Lincoln took directly the opposite stand.
"Judge Douglas's thinking slavery is right," he explained, "and my thinking it wrong, is the precise fact upon which depends the whole controversy.
"He contends that whatever community wants slaves has a right to have them. So they have, if it is not a wrong. But if it is a wrong, he cannot say people have a right to do wrong.
"He cares as little whether a State shall be slave or free as whether his neighbor shall plant his farm with tobacco or stock it with horned cattle. But the great mass of mankind differ with Judge Douglas: they consider slavery a great moral wrong."
Douglas went up and down the State, crying out time after time that Lincoln favored giving Negroes social equality.

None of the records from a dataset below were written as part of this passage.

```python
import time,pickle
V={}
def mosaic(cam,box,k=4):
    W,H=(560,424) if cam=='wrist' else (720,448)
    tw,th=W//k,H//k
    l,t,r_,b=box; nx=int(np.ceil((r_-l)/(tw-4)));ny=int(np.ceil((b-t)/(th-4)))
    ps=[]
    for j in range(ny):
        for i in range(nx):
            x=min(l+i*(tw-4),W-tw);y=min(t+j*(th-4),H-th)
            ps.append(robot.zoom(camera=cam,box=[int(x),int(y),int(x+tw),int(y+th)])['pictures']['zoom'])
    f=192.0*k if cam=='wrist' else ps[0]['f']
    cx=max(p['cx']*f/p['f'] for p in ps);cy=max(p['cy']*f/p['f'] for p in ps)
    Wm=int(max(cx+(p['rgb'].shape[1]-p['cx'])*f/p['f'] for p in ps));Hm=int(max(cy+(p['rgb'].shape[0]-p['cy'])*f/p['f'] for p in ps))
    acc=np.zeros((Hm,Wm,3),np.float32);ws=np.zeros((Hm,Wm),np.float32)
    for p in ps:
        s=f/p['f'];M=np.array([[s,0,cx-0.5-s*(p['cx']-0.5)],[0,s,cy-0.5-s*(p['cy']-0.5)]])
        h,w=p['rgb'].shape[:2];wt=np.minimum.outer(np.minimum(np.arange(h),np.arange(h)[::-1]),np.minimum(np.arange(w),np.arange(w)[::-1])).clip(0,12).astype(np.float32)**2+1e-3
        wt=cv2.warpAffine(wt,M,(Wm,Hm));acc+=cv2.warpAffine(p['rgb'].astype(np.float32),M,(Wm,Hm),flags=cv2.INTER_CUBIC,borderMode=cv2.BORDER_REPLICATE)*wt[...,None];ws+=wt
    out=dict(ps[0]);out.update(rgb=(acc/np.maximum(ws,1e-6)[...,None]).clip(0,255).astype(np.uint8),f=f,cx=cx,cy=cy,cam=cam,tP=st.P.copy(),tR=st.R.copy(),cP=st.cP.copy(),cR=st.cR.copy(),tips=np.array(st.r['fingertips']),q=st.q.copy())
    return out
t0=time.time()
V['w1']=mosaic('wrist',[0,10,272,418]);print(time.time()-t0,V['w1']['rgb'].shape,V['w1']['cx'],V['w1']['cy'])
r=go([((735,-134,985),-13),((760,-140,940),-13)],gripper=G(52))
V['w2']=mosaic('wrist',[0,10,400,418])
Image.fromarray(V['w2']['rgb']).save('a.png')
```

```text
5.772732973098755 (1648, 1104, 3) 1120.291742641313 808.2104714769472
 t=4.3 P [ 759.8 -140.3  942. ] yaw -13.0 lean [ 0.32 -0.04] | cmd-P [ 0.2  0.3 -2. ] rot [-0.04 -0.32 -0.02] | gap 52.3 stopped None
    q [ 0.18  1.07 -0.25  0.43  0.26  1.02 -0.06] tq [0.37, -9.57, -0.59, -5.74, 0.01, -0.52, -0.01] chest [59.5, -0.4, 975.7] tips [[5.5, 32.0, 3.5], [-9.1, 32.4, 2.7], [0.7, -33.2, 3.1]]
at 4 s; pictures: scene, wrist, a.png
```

"No," retorted Lincoln, "all I ask for the Negro is that, if you do not like him, you let him alone. If God gave him but little, let him enjoy that little. He is not my equal in many respects, but in his right to enjoy 'life, liberty, and the pursuit of happiness,' in his right to put into his mouth the bread that his hands have earned, he is my equal and the equal of Judge Douglas and the equal of every living man."
In debate after debate Douglas accused Lincoln of wanting the whites to "hug and marry the blacks."
And time after time, Lincoln was forced to deny it: "I object to the alternative which says that because I do not want a Negro woman for a slave, I must want her for a wife. I have lived until my fiftieth year, and have never had a Negro woman either for a slave or a wife. There are enough white men to marry all the white women; and enough Negro men to marry all the Negro women; and, for God's sake, let them be so married."
Douglas tried to dodge and befog the issues. His arguments, Lincoln said, had got down to the point where they were as thin as "soup made by boiling the shadow of a pigeon that had starved to death." He was using "specious and fantastic arrangements of words, by which a man can prove a horse-chestnut to be a chestnut horse."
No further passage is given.